In addition, I have been writing my book on India (for four years now, but just recently with for real earnestness) and a few of my traits are being revealed to me here as well.

Stay with me, this all relates to the purging food organizational structure trying to find peace phase I’ve been going through the past 50 years or so.

In the astrology chart it shows that my ruling deity is Yama. He is the god of death. This excited me. What I have learned in this journey is death of anything makes room for new beginnings, new life. The death of an idea, a habit, yes, even a person, creates space. I do not wish to end the lives of others, I do however like to complete things. Moment to moment our inhale dies to the exhale, day dies to night and is reborn 12 hours later. The birth of a child is the death of the pregnancy. One year dies to the next and so on.

This chart also proclaims my dharma (the thing I was born to do) as “carrying things away.” This too, made sense. My favorite creature on the whole planet is the vulture – nature’s humble janitor. THEY CARRY THINGS AWAY. Stuff we don’t want, dead stuff, so we don’t have to deal with it. It’s noble.

The writing has revealed my tendency to live my life in fragmented sentences. Grammatically this would look like … To be continued, more to come, stay tuned. Which is completely counter to carrying things away or ending them.

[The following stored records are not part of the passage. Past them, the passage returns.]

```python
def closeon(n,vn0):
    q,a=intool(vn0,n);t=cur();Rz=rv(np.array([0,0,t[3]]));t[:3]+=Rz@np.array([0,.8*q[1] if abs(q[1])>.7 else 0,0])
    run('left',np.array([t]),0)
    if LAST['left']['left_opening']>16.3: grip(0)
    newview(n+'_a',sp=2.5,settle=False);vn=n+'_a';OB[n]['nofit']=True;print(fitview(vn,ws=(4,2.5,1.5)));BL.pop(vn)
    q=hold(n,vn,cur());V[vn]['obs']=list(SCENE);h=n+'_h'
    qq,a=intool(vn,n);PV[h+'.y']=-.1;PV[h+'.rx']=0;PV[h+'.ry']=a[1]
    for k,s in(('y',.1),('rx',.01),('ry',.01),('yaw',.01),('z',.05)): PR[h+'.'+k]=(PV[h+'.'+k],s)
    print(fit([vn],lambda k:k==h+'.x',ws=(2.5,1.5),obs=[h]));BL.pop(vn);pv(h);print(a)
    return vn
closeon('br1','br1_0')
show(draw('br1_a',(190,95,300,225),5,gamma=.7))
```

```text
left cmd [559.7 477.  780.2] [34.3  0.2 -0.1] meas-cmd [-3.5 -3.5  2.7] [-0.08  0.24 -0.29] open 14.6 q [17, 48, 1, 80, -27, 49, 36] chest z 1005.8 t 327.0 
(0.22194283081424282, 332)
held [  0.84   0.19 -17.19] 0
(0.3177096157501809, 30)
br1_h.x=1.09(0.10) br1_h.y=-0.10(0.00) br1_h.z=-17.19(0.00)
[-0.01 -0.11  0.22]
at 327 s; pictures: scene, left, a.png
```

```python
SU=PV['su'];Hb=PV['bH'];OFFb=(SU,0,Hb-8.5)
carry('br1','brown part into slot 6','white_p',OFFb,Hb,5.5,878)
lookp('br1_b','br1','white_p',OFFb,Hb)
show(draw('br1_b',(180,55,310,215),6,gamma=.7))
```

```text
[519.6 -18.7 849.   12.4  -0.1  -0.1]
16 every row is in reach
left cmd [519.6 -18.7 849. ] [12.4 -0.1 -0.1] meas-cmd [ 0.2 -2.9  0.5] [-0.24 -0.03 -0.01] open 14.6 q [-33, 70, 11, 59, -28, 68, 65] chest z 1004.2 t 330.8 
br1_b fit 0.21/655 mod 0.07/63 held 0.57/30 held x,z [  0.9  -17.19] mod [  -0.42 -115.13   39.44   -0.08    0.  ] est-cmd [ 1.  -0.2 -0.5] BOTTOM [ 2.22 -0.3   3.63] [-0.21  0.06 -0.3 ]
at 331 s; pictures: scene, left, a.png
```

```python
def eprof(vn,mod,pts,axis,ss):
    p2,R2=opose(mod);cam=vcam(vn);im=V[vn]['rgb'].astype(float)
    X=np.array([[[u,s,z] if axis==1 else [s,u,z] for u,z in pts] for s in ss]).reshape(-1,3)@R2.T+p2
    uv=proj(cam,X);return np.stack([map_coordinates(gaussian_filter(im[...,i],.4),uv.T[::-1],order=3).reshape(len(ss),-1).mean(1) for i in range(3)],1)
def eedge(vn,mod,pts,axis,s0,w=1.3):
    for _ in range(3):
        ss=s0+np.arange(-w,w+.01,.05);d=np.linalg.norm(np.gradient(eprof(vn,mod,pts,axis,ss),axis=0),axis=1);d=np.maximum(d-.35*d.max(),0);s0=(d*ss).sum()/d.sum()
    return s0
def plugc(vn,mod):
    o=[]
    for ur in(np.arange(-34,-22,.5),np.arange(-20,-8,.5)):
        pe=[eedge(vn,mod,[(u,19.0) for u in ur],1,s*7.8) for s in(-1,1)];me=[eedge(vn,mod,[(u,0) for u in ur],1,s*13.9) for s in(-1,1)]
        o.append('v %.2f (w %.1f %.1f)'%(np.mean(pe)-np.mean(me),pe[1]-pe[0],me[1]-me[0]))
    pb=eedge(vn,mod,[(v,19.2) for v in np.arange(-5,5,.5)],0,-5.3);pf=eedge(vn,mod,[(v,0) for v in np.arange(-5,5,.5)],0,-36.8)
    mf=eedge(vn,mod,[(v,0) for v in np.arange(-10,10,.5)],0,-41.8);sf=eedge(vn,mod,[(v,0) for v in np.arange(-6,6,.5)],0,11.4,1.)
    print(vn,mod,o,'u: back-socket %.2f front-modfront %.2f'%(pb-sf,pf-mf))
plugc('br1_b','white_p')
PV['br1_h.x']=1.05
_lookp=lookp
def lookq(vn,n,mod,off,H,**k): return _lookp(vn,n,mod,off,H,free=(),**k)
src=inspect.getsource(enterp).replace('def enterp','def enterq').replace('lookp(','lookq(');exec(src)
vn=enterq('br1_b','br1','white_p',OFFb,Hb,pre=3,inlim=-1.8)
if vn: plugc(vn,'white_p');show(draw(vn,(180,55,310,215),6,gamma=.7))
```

Balance? Harmony? Insanity?

I rush. I cram too much stuff in. I’m learning to let go of a few things on my schedule.  I’m better at prioritizing. But there’s still a lot I don’t complete.

I noticed this as I was writing about an experience in the desert of India when I was on safari with a group. We were at a park looking for interesting animals and such. When I felt we had seen everything there was to see, I was ready to go. The yoga guru I was traveling with, chose that exact moment to lay down on the hard cracked earth, knees bent, hands folded on his belly. What? Why? C’mon! I walked back to the jeep like a spoiled child denied a treat.

The pouting lasted about 10 minutes. I walked back out to where he was and stood there willing him to hop up, clap his hands and say, “let’s go.” Instead he waxed poetic about all that he could see. For about 20 more minutes. I surrendered – mostly because I didn’t have a choice. When we finally did make it back to our jeeps to leave, the sky turned a brilliant orange. The setting ball of fire filtered through unseen pollution created a magical show for us. That we would have missed had my Vulcan mind meld worked.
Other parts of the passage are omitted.